Selain ekspansi di wilayah Indonesia timur, pada 2017 mendatang BCA Syariah juga akan mengembangkan digital banking dengan meningkatkan mobile banking dan internet banking. Tak hanya itu, BCA Syariah juga berencana akan meluncurkan produk uang elektronik dalam bentuk server based maupun chip based. John mengatakan produk uang elektronik tersebut ada yang dikeluarkan sendiri maupun co-branding dengan induk usaha yakni BCA.

Dengan adanya ekspansi tersebut, John berharap pembiayaan pada 2017 mendatang bisa meningkat 18 persen. Sementara, sampai akhir tahun ini pembiayaan BCA Syariah diharapkan bisa mencapai pertumbuhan antara 15-18 persen atau sekitar Rp 3,7 triliun. John menjelaskan, total pertumbuhan aset BCA.

Sementara itu, wilayah Indonesia Timur juga memerlukan sosialisasi produk keuangan syariah. CEO Karim Consulting Indonesia Adiwarman Karim mengatakan perkembangan aset dan intermediasi perbankan syariah wilayah Indonesia timur relatif belum secepat Jawa dan Sumatera.

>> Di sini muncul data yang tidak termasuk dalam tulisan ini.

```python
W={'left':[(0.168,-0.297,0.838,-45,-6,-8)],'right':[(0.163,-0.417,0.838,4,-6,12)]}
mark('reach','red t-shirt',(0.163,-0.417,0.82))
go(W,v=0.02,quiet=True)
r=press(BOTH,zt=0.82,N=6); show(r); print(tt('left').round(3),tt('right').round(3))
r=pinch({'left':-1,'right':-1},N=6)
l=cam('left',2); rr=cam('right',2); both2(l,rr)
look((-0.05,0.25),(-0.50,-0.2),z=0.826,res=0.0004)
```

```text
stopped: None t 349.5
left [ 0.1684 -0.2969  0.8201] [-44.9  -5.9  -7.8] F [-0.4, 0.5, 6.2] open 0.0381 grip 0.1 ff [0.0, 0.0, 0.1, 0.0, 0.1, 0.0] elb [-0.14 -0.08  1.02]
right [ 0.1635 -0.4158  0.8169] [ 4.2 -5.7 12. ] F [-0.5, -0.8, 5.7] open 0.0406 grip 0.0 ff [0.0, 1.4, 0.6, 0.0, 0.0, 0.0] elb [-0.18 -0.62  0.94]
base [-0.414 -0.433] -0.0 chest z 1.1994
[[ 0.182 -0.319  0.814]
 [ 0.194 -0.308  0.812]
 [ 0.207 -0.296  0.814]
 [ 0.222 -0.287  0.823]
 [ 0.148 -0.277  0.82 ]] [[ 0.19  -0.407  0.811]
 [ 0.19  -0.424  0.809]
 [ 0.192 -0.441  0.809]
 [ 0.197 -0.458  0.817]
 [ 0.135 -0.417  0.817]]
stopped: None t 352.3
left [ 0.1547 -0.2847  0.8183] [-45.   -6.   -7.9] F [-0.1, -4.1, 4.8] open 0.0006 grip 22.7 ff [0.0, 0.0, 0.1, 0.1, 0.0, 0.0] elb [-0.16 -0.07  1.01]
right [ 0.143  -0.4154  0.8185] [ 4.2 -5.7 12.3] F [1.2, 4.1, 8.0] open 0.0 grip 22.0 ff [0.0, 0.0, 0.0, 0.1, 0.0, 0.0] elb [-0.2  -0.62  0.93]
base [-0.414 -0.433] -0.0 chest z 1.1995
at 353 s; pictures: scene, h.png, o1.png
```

Rasio aset, pembiayaan, dan DPK syariah di wilayah Indonesia timur pada Agustus 2016 tercatat menurun dan relatif lebih rendah dari wilayah lainnya. Adiwarman mengatakan sosialisasi dan pengenalan produk yang lebih intensif perlu terus dilakukan oleh perbankan.

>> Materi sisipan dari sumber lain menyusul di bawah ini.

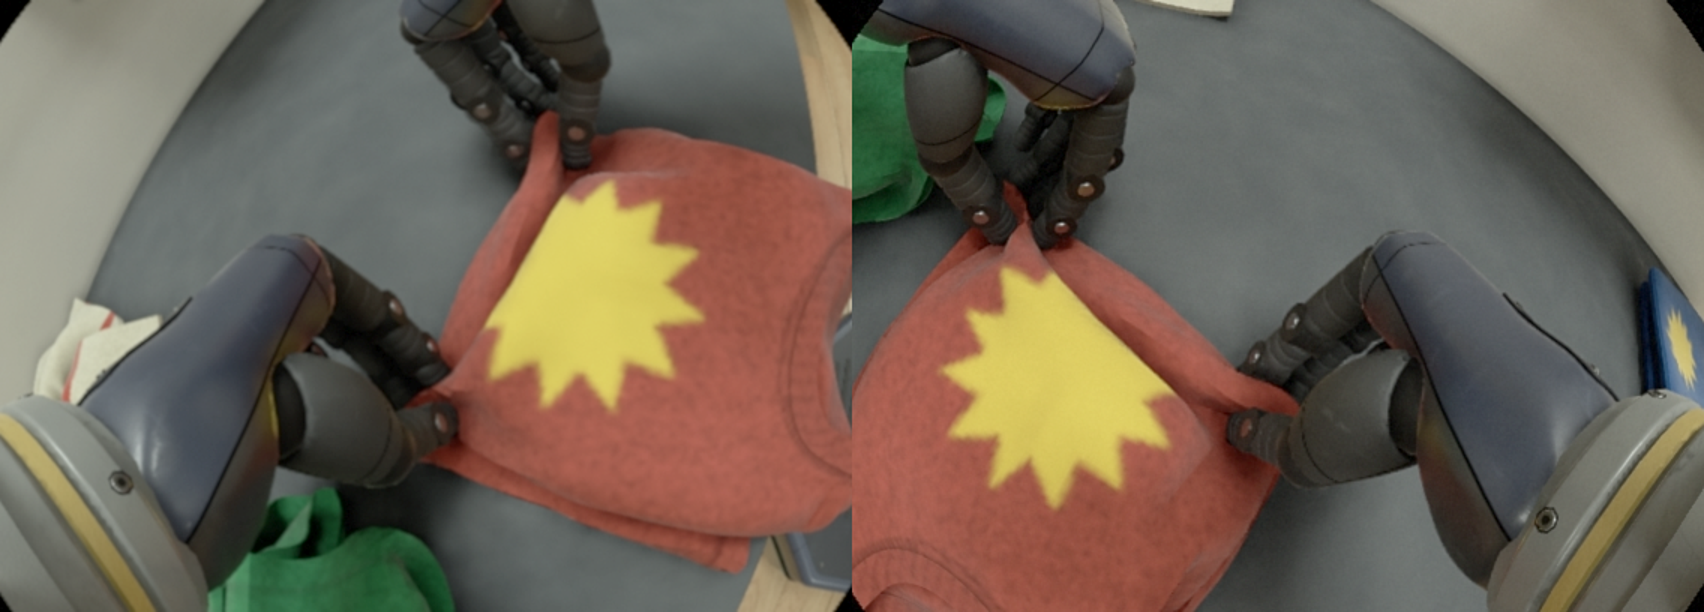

"Edukasi bahwa produk perbankan syariah bersifat universal dan dapat digunakan oleh siapa saja juga dinilai perlu, mengingat beberapa daerah di Indonesia timur memiliki penduduk dengan mayoritas non muslim," ujar Adiwarman. 

Adiwarman menjelaskan preferensi konsumen masih menjadi tantangan bagi perbankan syariah. Sebab, faktor rasional seperti informasi produk syariah yang kurang jelas, ongkos yang lebih mahal, dan pemahaman produk syariah yang belum memadai. Selain itu, ada keterbatasan layanan syariah yang membuat konsumen belum tertarik untuk memilih perbankan syariah. 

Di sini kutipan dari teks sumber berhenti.